Visual example of the debt avalanche method

We're going to use the same debts as before, but instead we're only focusing on interest rates.

  • Debt 1: $20,000 medical bill | 20% interest rate
  • Debt 2: $9,000 car loan | 17% interest rate
  • Debt 3: $10,000 personal loan | 5% interest rate
  • Debt 4: $16,000 student loan | 4.25% interest rate
  • Debt 5: $2,000 credit card | 4% interest rate

So with these interest rates, you're going to start to make minimum payments on the $20,000 medical bill, until it's paid off. If we look back at the monthly payments of $60, you'll have this debt paid off in way longer than necessary. You're starting out with the highest debt and the highest interest, so it's not rewarding to pay on because it's hard to see the results quickly and it doesn't give our brain that rush of dopamine to stay consistent and motivated to pay off debt.
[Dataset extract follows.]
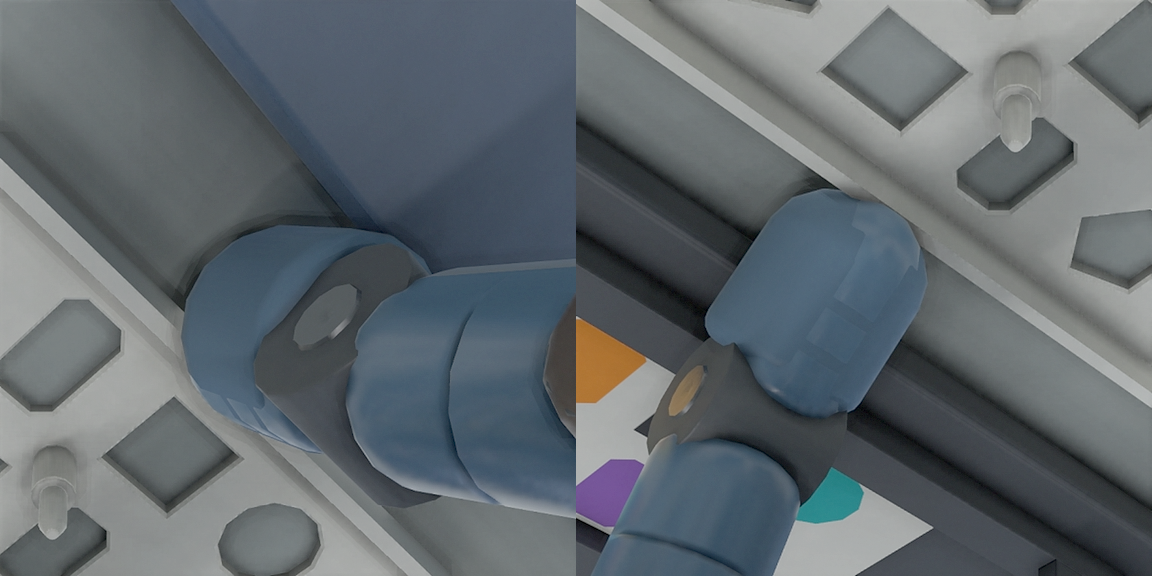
In theory, after that medical bill is paid off, you'd move on to the $9,000 car loan, making the minimum payments until it's paid off, and then moving on down the line. So what's the difference?

Debt snowball vs. debt avalanche

When each method is broken down like this, it doesn't take a personal finance expert to see where the problem lies. Both methods will help you pay off your debt, but only one method ends up giving you the reward of freeing up your financial situation in a timely manner and giving you those quick wins.

Debt snowball - best strategy

As we can see with the debt snowball, because of the strategy behind it, you really get the "snowball" rolling by paying off consumer debt, tackling the lowest balance first and moving to the highest balance once you've freed up some money.

The balance calls the shots in this method and gives you the power to tackle loans and debt quicker. Start with a small balance, put as much money into as you can afford and watch how quickly you can pay it down. Take that same amount and apply it to the other debts you have with the lowest balance, and you start to see the future of being completely debt free.

Using this method to pay debt, no matter if it's your car payments, credit card balance, student loan, or personal loans, this method allows you the satisfaction of seeing the progress, the light at the end of the tunnel and the ability to get out of debt in as quick as 18-24 months.

Debt avalanche - the real life nightmare

You start with paying the highest interest rate which usually correlates to the highest amount owed, you see the money going into your payment, but you don't see the balance decreasing as quickly as you'd like, or as quickly as it takes to keep you motivated.

The problem with the avalanche methods is that the first debt takes so long that the next debt is almost invisible - there is no light at the end of the tunnel and you start to get demotivated and less likely to keep up.

High interest debt + minimum payment + debt avalanche system = debt repayment nightmare

Debt should be avoided at all costs, but if you have it and are trying to truly be completely debt free, this is not the method that works nor do I promote it. It only causes damage to your consistency, confidence and personal finance, nor does it allow you a space to prepare for the future and save money.

Let's Recap

Both the debt avalanche and the debt snowball method can be used to pay debts. While debts of any kind should be avoided, the debt snowball method is the quickest and most rewarding way to pay off your debt and free up your finances.

The biggest difference between the two is that the snowball method utilizes paying on the debts with the smallest balance first and then moving up to the larger balance. This keeps you consistent and motivated because you're able to see results fast and it's extremely satisfying to see the light at the end of the tunnel when it comes to getting out of debt.

In comparison, the debt avalanche method utilizes paying on the debts with the higher interest and working your way up to the smaller interest debt. This method tends to demotivate you because it forces you to start with the highest amount owed and it's hard to see any progress, let alone fast progress. It doesn't allow you to see the light at the end of the tunnel and this method takes way longer to reach your goals.

So, while all debt should be avoided, if necessary it's best to use the debt snowball method in order to pay off debt, start to save money, and build a future of wealth for yourself.